Evangelio según san Juan 10, 31-42
Los judíos tomaron piedras para apedrearlo.
Entonces Jesús dijo: “Les hice ver muchas obras buenas que vienen del Padre; ¿Por cuál de ellas me quieren apedrear?”.
Los judíos le respondieron: “No queremos apedrearte por ninguna obra buena, sino porque blasfemas, ya que, siendo hombre, te haces Dios”.
Jesús les respondió: “¿No está escrito en la Ley: Yo dije: Ustedes son dioses?
Si la Ley llama dioses a los que Dios dirigió su Palabra -y la Escritura no puede ser anulada-
¿Cómo dicen: ‘Tú blasfemas’, a quien el Padre santificó y envió al mundo, porque dijo: “Yo soy Hijo de Dios”?
Si no hago las obras de mi Padre, no me crean;
pero si las hago, crean en las obras, aunque no me crean a mí. Así reconocerán y sabrán que el Padre está en mí y yo en el Padre”.
Ellos intentaron nuevamente detenerlo, pero él se les escapó de las manos.

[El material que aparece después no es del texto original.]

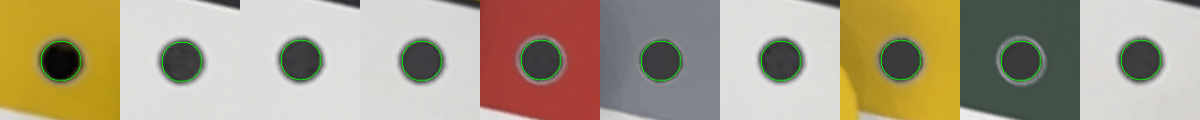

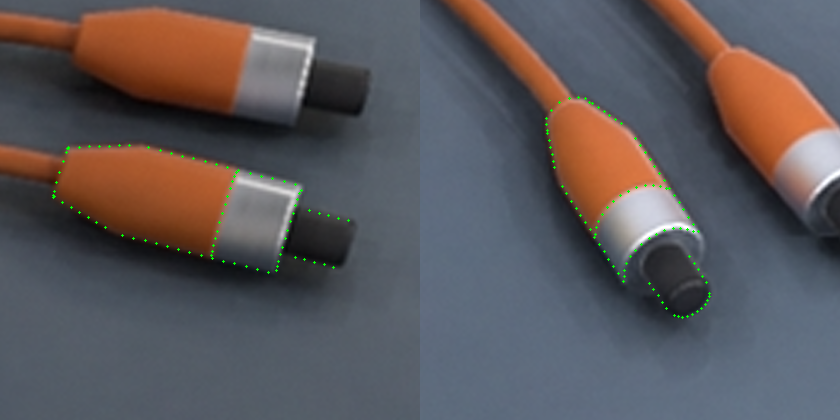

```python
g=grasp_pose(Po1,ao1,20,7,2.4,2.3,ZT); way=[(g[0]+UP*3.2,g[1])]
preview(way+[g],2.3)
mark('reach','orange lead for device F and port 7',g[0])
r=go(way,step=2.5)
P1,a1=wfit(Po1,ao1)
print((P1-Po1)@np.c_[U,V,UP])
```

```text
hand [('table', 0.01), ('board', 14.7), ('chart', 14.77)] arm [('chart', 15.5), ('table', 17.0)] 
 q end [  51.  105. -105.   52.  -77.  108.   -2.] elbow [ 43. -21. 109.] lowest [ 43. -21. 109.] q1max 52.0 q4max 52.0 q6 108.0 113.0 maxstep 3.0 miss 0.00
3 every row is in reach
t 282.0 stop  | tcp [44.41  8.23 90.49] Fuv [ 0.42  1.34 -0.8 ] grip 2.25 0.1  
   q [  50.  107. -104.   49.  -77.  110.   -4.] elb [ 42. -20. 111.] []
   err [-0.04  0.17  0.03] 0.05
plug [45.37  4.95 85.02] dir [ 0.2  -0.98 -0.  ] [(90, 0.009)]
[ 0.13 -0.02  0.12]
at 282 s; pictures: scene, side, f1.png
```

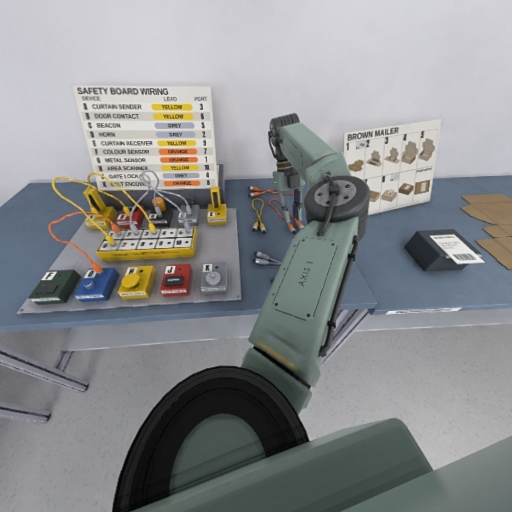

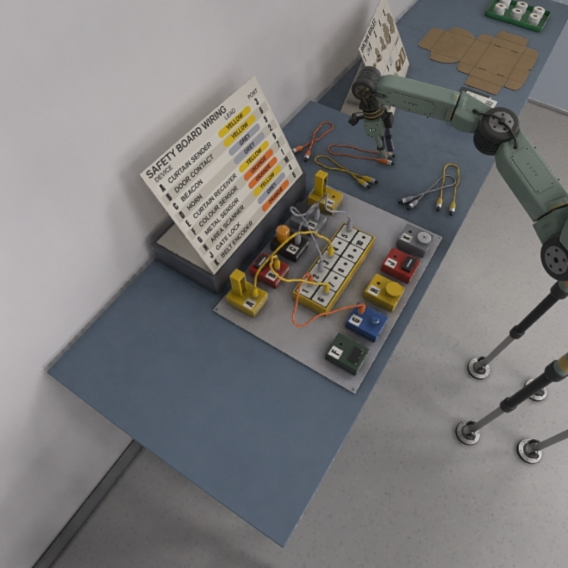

Jesús volvió a ir al otro lado del Jordán, al lugar donde Juan había bautizado, y se quedó allí.
Muchos fueron a verlo, y la gente decía: “Juan no ha hecho ningún signo, pero todo lo que dijo de este hombre era verdad”.
Y en ese lugar muchos creyeron en él.
El Padre en mi
1) Apedrear: Cuando trabajas por hacer el bien claro que habrá gente que buscará apedrearte. Claro que no literalmente, pero sí con comentarios hirientes. Porque cuando haces el bien o haces las cosas bien, hay gente a quien le molesta y hasta se sienten señalados. Pero no te detengas, vos seguí… Eso nos pasa a todos, incluso a mi me pasa, que hay comentarios de hermanos míos de mi mismo clero que me hieren, pero siempre recuerdo que el que hace siempre será criticado, mientras que el que no hace siempre será criticón.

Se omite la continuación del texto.